Pilgrim pawed the sidewalk with a hoof. "I hope you know what you're doing, Chief," he said. "I'll see you in the morning." He trotted off, gray and ghostly beneath the orange streetlights. Wolfgang was sorry to see him go.
Raphael slipped Marie a meaningful look. “You coming, too? You’ll be my speci
al guest.”
“If you mean it, why not?” she replied. “You got anything to eat in that house of yours?”
“I’m sure I can whip something out. Up. I said, ‘up,’” he insisted.
Marie gave a little smile, one corner upturned. “I know you did.”
Chapter 11
RAPHAEL TOOK THEM ACROSS TOWN through the subway. If Wolfgang had not been so tired he probably would not have felt so cold. But the clicking of the subway train only served to lull him to sleep and if he had not been traveling with others he would have missed his stop altogether. Marie’s warm hand woke him like sunshine on his face and she led him off the train. As they walked, she disappeared strategically for as long as she was able so it would not be obvious to others that she was traveling with a member of MOON.
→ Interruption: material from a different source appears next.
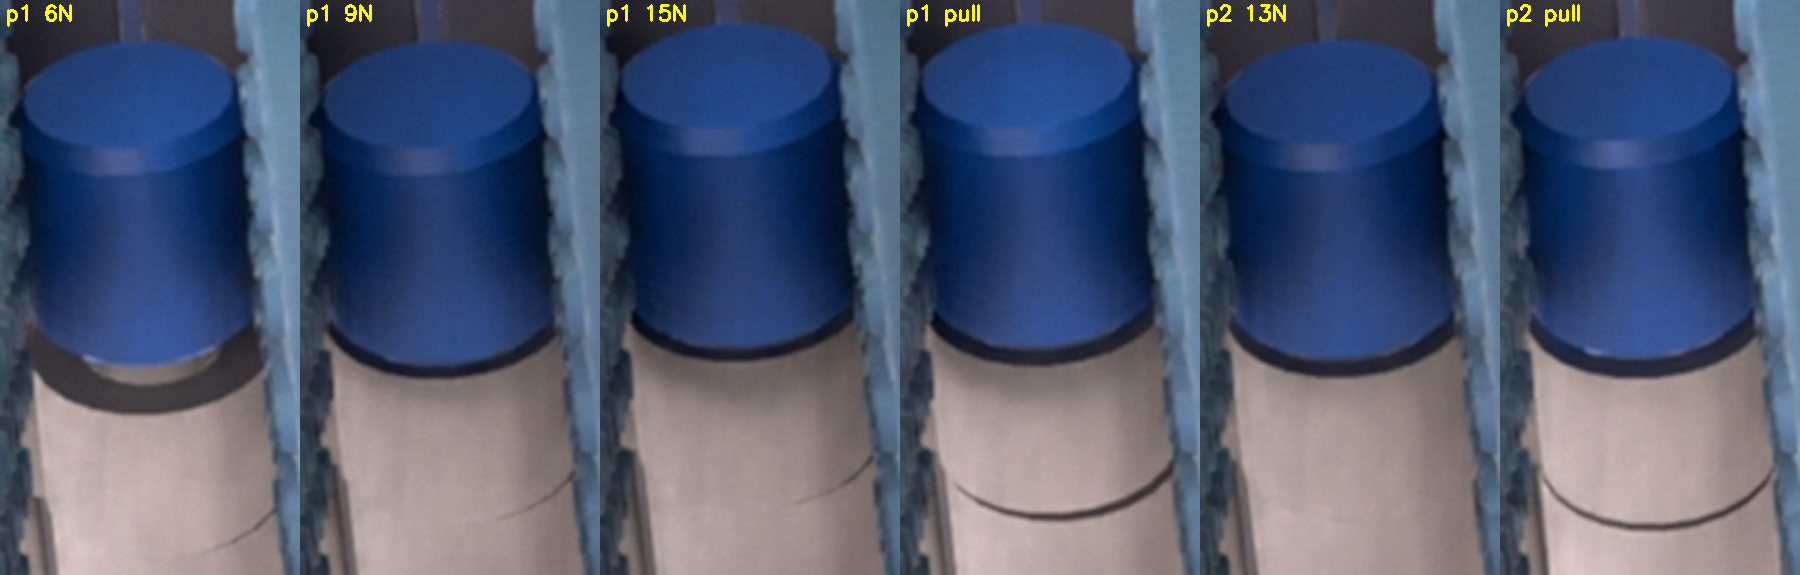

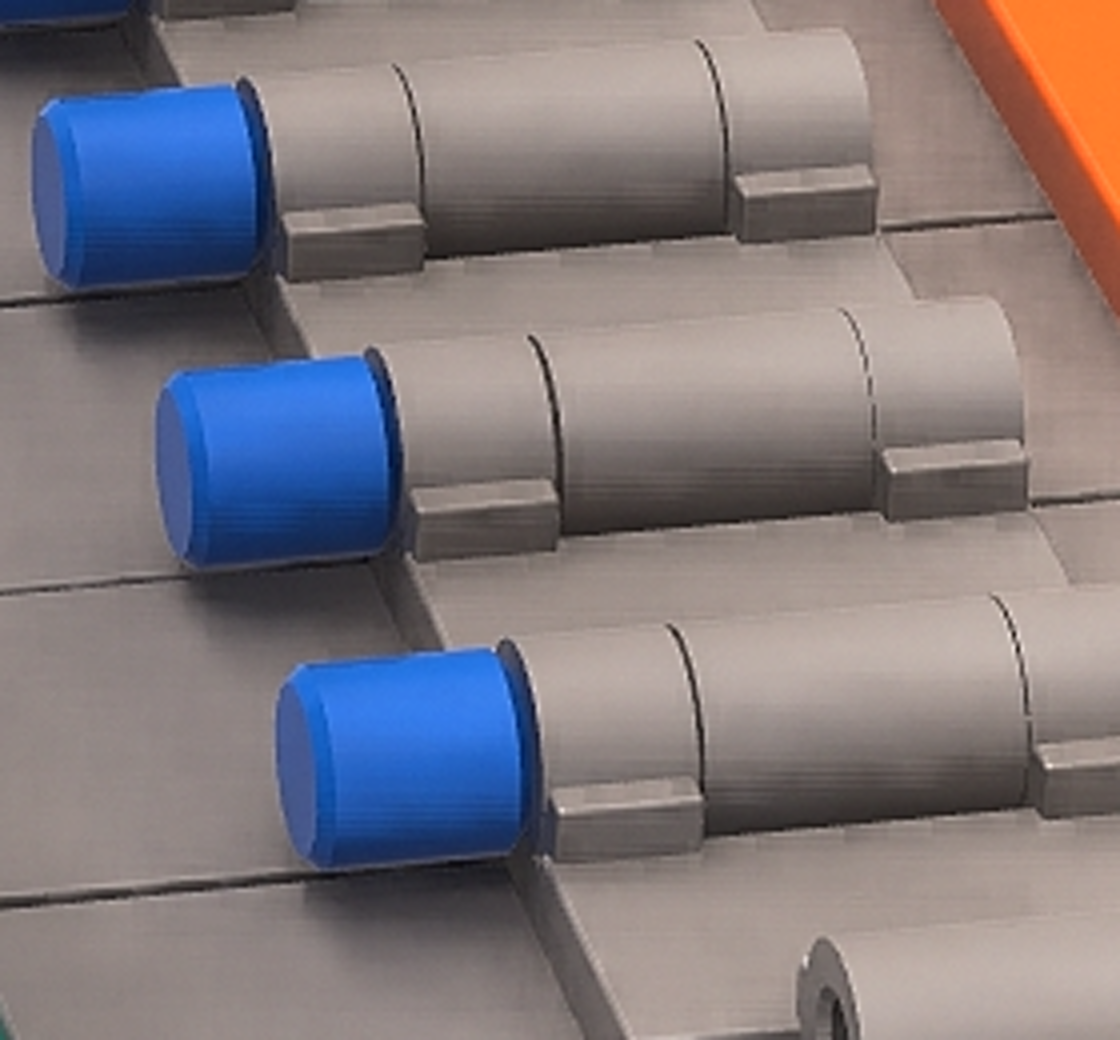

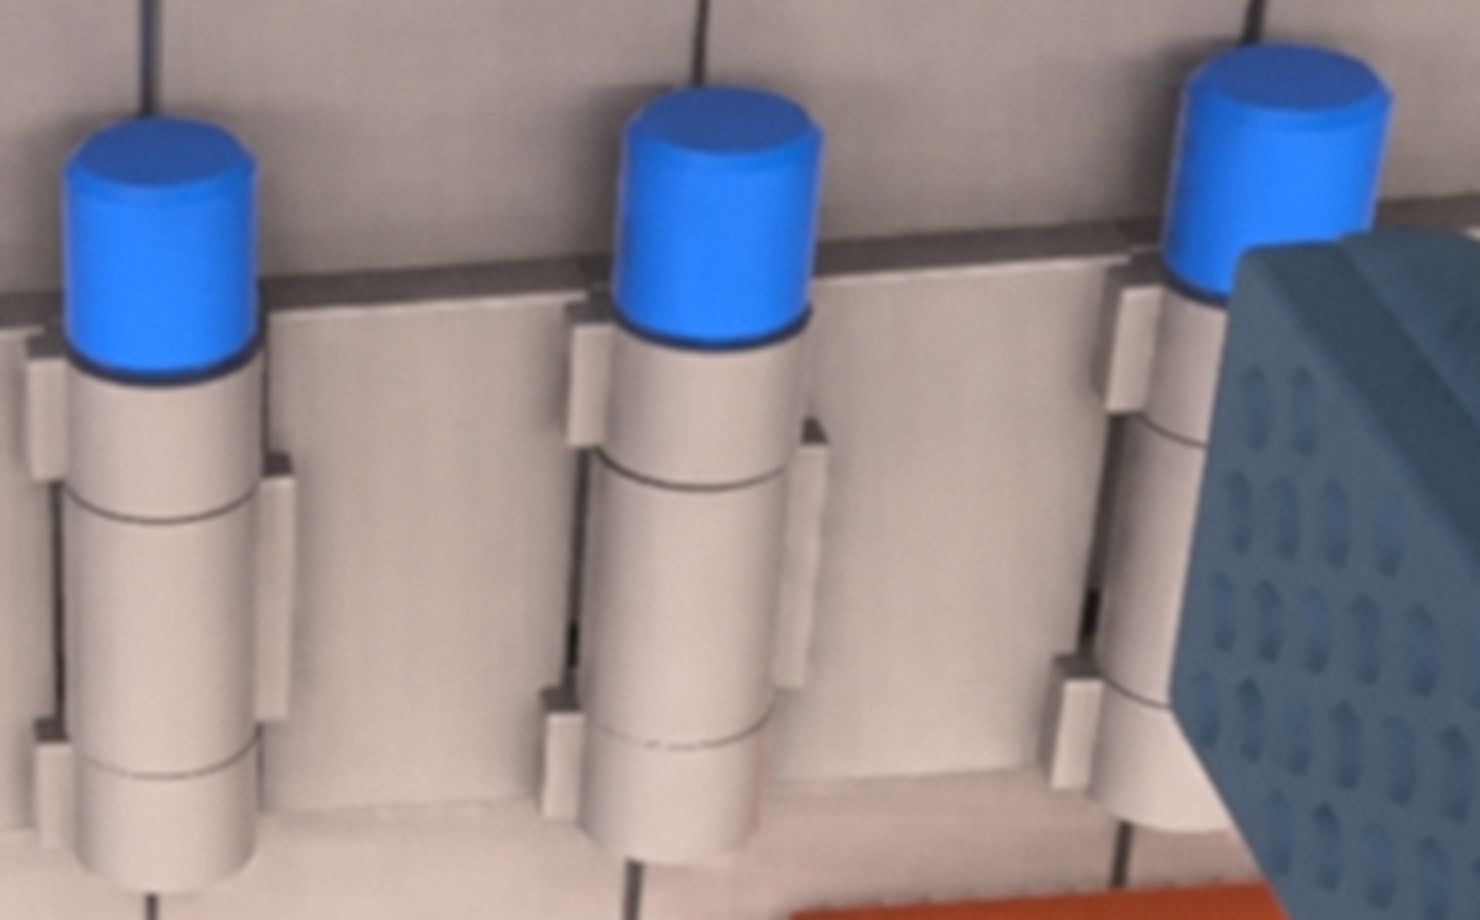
The rich and impressive neighborhood where Raphael’s house stood reminded Wolfgang of the No Man’s Land they had left only a few short hours ago and in fact was not far from it. Wolfgang remarked that Raphael seemed to be doing well for himself, but Raphael did not reply. The large house, by some standards a mansion in its own right, sat hunkered away from the street in a respectable garden beneath sheltering pines. The group entered the house through a back door and ascended a set of narrow stairs immediately to the right. At the top of the stairs was a small kitchenette, complete with table and chairs. "There are guest rooms down the hall,” Raphael said, and gestured to doors on either side toward the end of the narrow passage. Marie spoke up about her and Leonie sharing one, relief visible on Leonie’s face that she had stepped up and volunteered, thus saving her from having to room with a man she didn’t know. That left the one opposite for Wolfgang alone, which he was just fine with. His mind kept repeating the early evening in the Hindernis, his father’s dead face, and the little card, white as the moon. He wanted to examine the card again, but not in front of Raphael. He didn’t want to give him any clues that anything was wrong with SUN, or him, or his father. All he wanted was to eat and go to sleep, and get another chance to convince Leonie that a monster’s life was not for her.